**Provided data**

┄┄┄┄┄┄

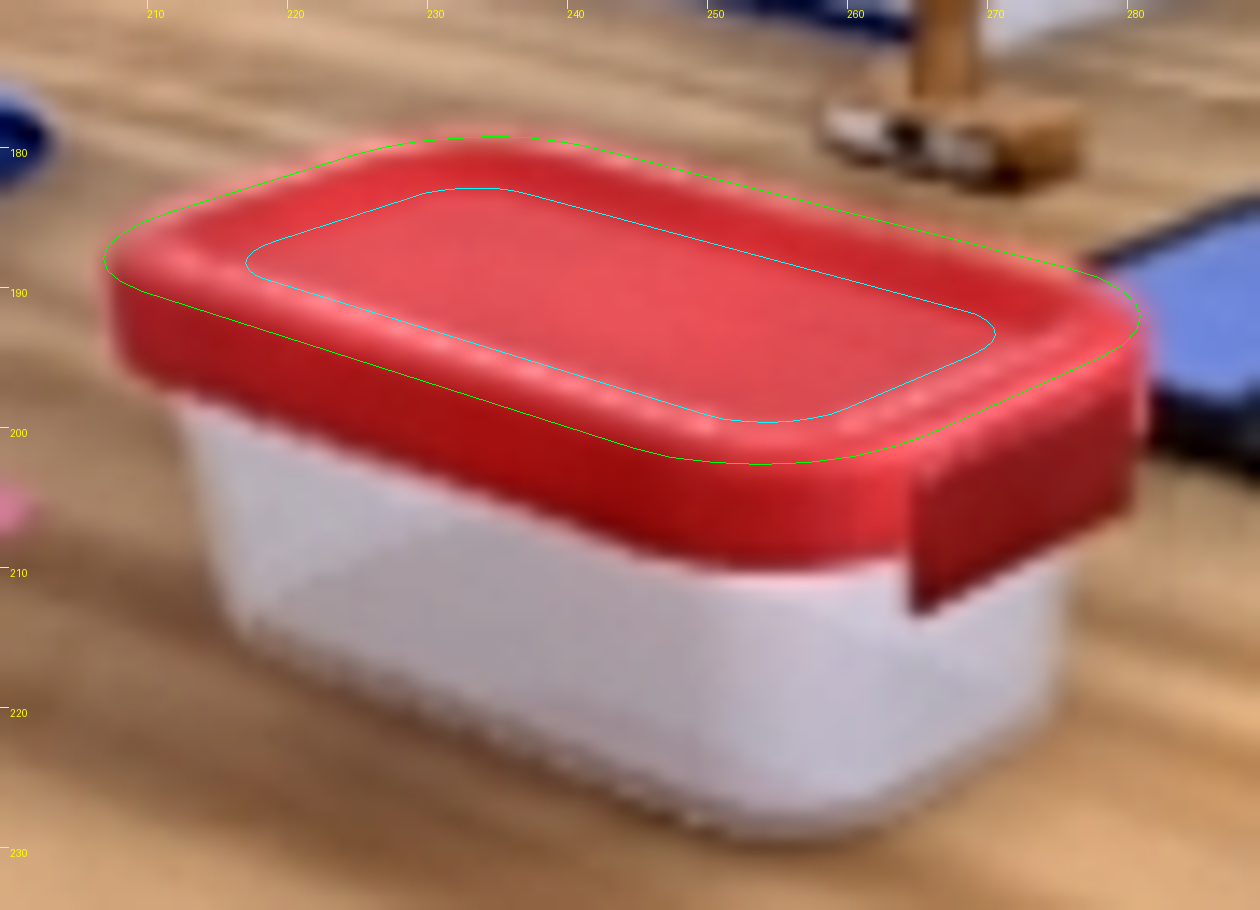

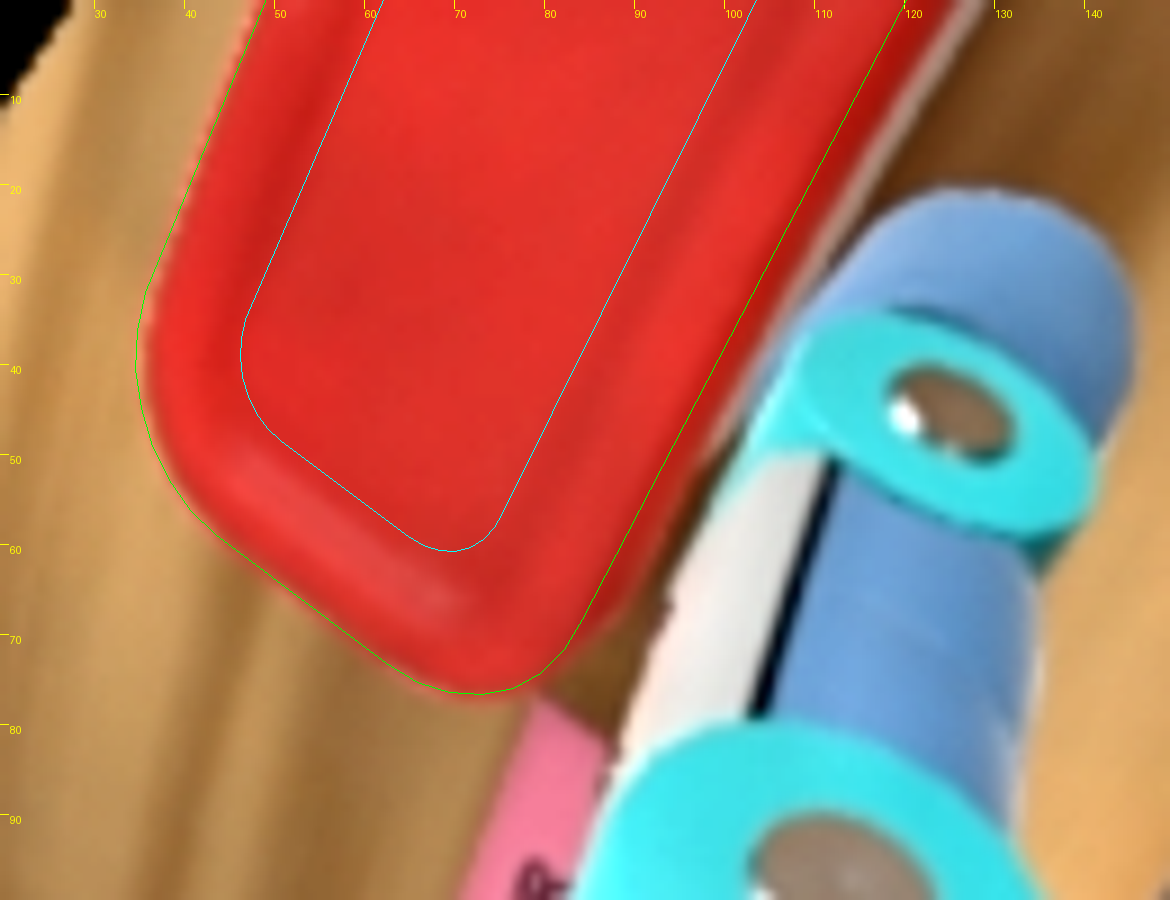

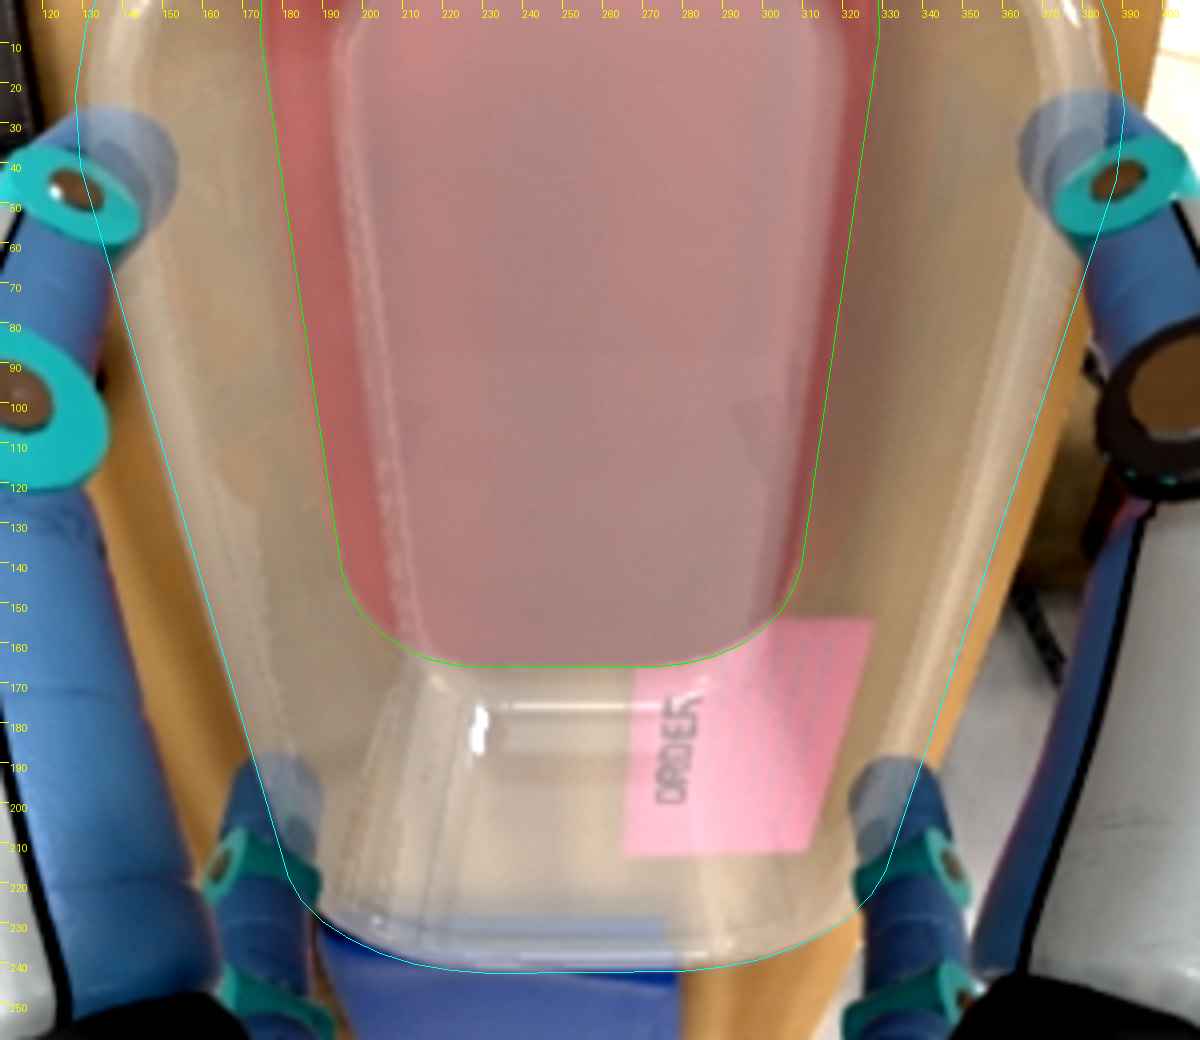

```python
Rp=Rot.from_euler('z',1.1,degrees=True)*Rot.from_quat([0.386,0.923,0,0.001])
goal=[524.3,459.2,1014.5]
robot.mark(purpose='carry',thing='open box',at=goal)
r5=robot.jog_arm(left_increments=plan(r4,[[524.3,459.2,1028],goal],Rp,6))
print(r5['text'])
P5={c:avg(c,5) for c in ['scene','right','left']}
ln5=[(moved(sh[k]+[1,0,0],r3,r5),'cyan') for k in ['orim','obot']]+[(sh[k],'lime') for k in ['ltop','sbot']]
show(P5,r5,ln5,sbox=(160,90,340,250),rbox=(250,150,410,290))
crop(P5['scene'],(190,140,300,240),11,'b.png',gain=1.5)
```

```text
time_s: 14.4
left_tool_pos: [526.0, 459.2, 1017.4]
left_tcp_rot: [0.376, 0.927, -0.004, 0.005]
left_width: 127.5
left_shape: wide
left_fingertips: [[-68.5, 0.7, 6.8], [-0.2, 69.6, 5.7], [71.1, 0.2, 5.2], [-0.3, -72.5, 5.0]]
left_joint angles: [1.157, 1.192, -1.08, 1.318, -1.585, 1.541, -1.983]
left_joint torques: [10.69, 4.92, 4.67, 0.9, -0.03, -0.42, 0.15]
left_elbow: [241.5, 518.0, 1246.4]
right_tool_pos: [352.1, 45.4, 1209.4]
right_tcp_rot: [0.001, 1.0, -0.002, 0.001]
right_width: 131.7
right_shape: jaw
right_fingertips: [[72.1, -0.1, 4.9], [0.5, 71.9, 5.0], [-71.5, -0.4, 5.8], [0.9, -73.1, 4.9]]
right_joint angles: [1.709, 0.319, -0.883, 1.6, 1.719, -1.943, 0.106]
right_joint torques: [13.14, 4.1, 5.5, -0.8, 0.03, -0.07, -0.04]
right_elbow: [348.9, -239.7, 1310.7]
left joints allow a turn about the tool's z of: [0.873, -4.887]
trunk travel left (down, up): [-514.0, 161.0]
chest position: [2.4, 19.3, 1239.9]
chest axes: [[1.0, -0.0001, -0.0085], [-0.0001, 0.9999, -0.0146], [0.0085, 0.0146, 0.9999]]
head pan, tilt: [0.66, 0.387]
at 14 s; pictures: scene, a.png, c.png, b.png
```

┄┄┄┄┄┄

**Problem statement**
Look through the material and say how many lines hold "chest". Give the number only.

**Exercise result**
2